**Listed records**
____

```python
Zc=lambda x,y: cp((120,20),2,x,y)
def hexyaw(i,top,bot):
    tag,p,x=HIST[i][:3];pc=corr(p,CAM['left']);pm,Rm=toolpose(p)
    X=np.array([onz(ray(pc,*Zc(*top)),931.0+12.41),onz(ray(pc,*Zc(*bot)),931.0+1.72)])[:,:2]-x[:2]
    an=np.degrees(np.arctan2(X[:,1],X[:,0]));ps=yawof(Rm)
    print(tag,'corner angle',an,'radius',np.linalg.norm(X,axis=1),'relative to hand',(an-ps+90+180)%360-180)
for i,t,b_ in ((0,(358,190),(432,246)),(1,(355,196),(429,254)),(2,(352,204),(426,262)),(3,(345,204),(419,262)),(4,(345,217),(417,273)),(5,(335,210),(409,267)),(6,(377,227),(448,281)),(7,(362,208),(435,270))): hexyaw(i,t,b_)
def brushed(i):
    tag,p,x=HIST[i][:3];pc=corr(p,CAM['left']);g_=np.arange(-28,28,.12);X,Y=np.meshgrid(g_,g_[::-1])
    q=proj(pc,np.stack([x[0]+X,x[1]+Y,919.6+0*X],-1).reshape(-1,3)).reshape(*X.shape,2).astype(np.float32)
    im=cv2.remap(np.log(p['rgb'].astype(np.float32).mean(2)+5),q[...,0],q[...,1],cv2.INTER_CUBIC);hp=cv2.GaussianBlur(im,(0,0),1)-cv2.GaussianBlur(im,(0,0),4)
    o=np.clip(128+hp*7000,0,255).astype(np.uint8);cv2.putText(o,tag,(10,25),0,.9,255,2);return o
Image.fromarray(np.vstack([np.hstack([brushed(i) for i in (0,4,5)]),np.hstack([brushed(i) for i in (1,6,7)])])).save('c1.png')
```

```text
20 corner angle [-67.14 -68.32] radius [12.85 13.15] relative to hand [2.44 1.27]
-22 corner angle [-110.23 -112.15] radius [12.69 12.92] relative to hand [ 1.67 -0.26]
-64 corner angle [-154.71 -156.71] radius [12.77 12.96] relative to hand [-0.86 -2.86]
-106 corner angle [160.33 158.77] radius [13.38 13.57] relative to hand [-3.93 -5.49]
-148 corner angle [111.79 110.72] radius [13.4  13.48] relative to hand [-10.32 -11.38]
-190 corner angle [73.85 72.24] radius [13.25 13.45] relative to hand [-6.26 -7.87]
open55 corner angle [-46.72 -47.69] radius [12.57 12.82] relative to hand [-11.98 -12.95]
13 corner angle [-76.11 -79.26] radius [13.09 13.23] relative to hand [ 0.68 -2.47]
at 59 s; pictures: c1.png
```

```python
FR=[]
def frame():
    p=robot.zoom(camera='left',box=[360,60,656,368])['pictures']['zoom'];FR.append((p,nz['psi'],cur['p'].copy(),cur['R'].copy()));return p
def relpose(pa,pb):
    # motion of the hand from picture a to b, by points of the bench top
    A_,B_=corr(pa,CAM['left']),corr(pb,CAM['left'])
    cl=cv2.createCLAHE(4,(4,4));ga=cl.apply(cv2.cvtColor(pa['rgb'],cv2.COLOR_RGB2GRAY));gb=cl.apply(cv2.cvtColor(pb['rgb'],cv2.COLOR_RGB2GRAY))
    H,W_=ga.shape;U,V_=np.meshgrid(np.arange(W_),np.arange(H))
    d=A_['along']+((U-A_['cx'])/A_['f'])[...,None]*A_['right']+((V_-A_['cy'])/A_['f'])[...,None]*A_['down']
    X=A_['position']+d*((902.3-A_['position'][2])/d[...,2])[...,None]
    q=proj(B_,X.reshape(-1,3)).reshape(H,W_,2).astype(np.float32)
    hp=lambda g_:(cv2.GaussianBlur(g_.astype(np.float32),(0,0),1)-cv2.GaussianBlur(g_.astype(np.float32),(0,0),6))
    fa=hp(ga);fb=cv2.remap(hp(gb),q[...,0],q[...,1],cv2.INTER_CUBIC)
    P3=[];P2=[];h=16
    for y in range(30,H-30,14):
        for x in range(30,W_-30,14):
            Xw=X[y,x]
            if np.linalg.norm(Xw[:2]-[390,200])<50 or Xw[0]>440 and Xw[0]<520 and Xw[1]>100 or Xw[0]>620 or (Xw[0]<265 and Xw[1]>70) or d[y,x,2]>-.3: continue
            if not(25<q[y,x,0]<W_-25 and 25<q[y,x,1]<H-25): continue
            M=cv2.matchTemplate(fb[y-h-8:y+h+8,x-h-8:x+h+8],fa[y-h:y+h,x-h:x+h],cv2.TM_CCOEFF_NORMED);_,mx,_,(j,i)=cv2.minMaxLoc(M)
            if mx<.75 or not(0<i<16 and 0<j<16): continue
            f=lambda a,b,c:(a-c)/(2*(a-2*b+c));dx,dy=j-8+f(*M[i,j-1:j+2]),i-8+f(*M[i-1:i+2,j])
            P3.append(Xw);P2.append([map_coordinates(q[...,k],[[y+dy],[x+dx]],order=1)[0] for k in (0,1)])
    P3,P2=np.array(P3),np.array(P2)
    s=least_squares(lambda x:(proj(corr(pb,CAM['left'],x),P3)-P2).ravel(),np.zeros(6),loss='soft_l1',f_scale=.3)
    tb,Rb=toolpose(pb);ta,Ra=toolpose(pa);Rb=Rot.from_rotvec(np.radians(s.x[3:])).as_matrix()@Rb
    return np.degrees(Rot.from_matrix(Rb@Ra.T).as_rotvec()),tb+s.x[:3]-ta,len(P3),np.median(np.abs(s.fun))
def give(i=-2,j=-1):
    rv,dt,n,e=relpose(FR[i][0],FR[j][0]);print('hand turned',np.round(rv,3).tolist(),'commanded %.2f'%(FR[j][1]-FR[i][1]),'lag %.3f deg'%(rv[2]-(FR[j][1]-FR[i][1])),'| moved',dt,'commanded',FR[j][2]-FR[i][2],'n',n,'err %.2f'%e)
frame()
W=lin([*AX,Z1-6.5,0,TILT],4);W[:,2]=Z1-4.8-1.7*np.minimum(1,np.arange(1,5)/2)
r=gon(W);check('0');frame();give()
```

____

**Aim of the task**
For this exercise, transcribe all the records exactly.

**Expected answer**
```python
Zc=lambda x,y: cp((120,20),2,x,y)
def hexyaw(i,top,bot):
    tag,p,x=HIST[i][:3];pc=corr(p,CAM['left']);pm,Rm=toolpose(p)
    X=np.array([onz(ray(pc,*Zc(*top)),931.0+12.41),onz(ray(pc,*Zc(*bot)),931.0+1.72)])[:,:2]-x[:2]
    an=np.degrees(np.arctan2(X[:,1],X[:,0]));ps=yawof(Rm)
    print(tag,'corner angle',an,'radius',np.linalg.norm(X,axis=1),'relative to hand',(an-ps+90+180)%360-180)
for i,t,b_ in ((0,(358,190),(432,246)),(1,(355,196),(429,254)),(2,(352,204),(426,262)),(3,(345,204),(419,262)),(4,(345,217),(417,273)),(5,(335,210),(409,267)),(6,(377,227),(448,281)),(7,(362,208),(435,270))): hexyaw(i,t,b_)
def brushed(i):
    tag,p,x=HIST[i][:3];pc=corr(p,CAM['left']);g_=np.arange(-28,28,.12);X,Y=np.meshgrid(g_,g_[::-1])
    q=proj(pc,np.stack([x[0]+X,x[1]+Y,919.6+0*X],-1).reshape(-1,3)).reshape(*X.shape,2).astype(np.float32)
    im=cv2.remap(np.log(p['rgb'].astype(np.float32).mean(2)+5),q[...,0],q[...,1],cv2.INTER_CUBIC);hp=cv2.GaussianBlur(im,(0,0),1)-cv2.GaussianBlur(im,(0,0),4)
    o=np.clip(128+hp*7000,0,255).astype(np.uint8);cv2.putText(o,tag,(10,25),0,.9,255,2);return o
Image.fromarray(np.vstack([np.hstack([brushed(i) for i in (0,4,5)]),np.hstack([brushed(i) for i in (1,6,7)])])).save('c1.png')
```

```text
20 corner angle [-67.14 -68.32] radius [12.85 13.15] relative to hand [2.44 1.27]
-22 corner angle [-110.23 -112.15] radius [12.69 12.92] relative to hand [ 1.67 -0.26]
-64 corner angle [-154.71 -156.71] radius [12.77 12.96] relative to hand [-0.86 -2.86]
-106 corner angle [160.33 158.77] radius [13.38 13.57] relative to hand [-3.93 -5.49]
-148 corner angle [111.79 110.72] radius [13.4  13.48] relative to hand [-10.32 -11.38]
-190 corner angle [73.85 72.24] radius [13.25 13.45] relative to hand [-6.26 -7.87]
open55 corner angle [-46.72 -47.69] radius [12.57 12.82] relative to hand [-11.98 -12.95]
13 corner angle [-76.11 -79.26] radius [13.09 13.23] relative to hand [ 0.68 -2.47]
at 59 s; pictures: c1.png
```

```python
FR=[]
def frame():
    p=robot.zoom(camera='left',box=[360,60,656,368])['pictures']['zoom'];FR.append((p,nz['psi'],cur['p'].copy(),cur['R'].copy()));return p
def relpose(pa,pb):
    # motion of the hand from picture a to b, by points of the bench top
    A_,B_=corr(pa,CAM['left']),corr(pb,CAM['left'])
    cl=cv2.createCLAHE(4,(4,4));ga=cl.apply(cv2.cvtColor(pa['rgb'],cv2.COLOR_RGB2GRAY));gb=cl.apply(cv2.cvtColor(pb['rgb'],cv2.COLOR_RGB2GRAY))
    H,W_=ga.shape;U,V_=np.meshgrid(np.arange(W_),np.arange(H))
    d=A_['along']+((U-A_['cx'])/A_['f'])[...,None]*A_['right']+((V_-A_['cy'])/A_['f'])[...,None]*A_['down']
    X=A_['position']+d*((902.3-A_['position'][2])/d[...,2])[...,None]
    q=proj(B_,X.reshape(-1,3)).reshape(H,W_,2).astype(np.float32)
    hp=lambda g_:(cv2.GaussianBlur(g_.astype(np.float32),(0,0),1)-cv2.GaussianBlur(g_.astype(np.float32),(0,0),6))
    fa=hp(ga);fb=cv2.remap(hp(gb),q[...,0],q[...,1],cv2.INTER_CUBIC)
    P3=[];P2=[];h=16
    for y in range(30,H-30,14):
        for x in range(30,W_-30,14):
            Xw=X[y,x]
            if np.linalg.norm(Xw[:2]-[390,200])<50 or Xw[0]>440 and Xw[0]<520 and Xw[1]>100 or Xw[0]>620 or (Xw[0]<265 and Xw[1]>70) or d[y,x,2]>-.3: continue
            if not(25<q[y,x,0]<W_-25 and 25<q[y,x,1]<H-25): continue
            M=cv2.matchTemplate(fb[y-h-8:y+h+8,x-h-8:x+h+8],fa[y-h:y+h,x-h:x+h],cv2.TM_CCOEFF_NORMED);_,mx,_,(j,i)=cv2.minMaxLoc(M)
            if mx<.75 or not(0<i<16 and 0<j<16): continue
            f=lambda a,b,c:(a-c)/(2*(a-2*b+c));dx,dy=j-8+f(*M[i,j-1:j+2]),i-8+f(*M[i-1:i+2,j])
            P3.append(Xw);P2.append([map_coordinates(q[...,k],[[y+dy],[x+dx]],order=1)[0] for k in (0,1)])
    P3,P2=np.array(P3),np.array(P2)
    s=least_squares(lambda x:(proj(corr(pb,CAM['left'],x),P3)-P2).ravel(),np.zeros(6),loss='soft_l1',f_scale=.3)
    tb,Rb=toolpose(pb);ta,Ra=toolpose(pa);Rb=Rot.from_rotvec(np.radians(s.x[3:])).as_matrix()@Rb
    return np.degrees(Rot.from_matrix(Rb@Ra.T).as_rotvec()),tb+s.x[:3]-ta,len(P3),np.median(np.abs(s.fun))
def give(i=-2,j=-1):
    rv,dt,n,e=relpose(FR[i][0],FR[j][0]);print('hand turned',np.round(rv,3).tolist(),'commanded %.2f'%(FR[j][1]-FR[i][1]),'lag %.3f deg'%(rv[2]-(FR[j][1]-FR[i][1])),'| moved',dt,'commanded',FR[j][2]-FR[i][2],'n',n,'err %.2f'%e)
frame()
W=lin([*AX,Z1-6.5,0,TILT],4);W[:,2]=Z1-4.8-1.7*np.minimum(1,np.arange(1,5)/2)
r=gon(W);check('0');frame();give()
```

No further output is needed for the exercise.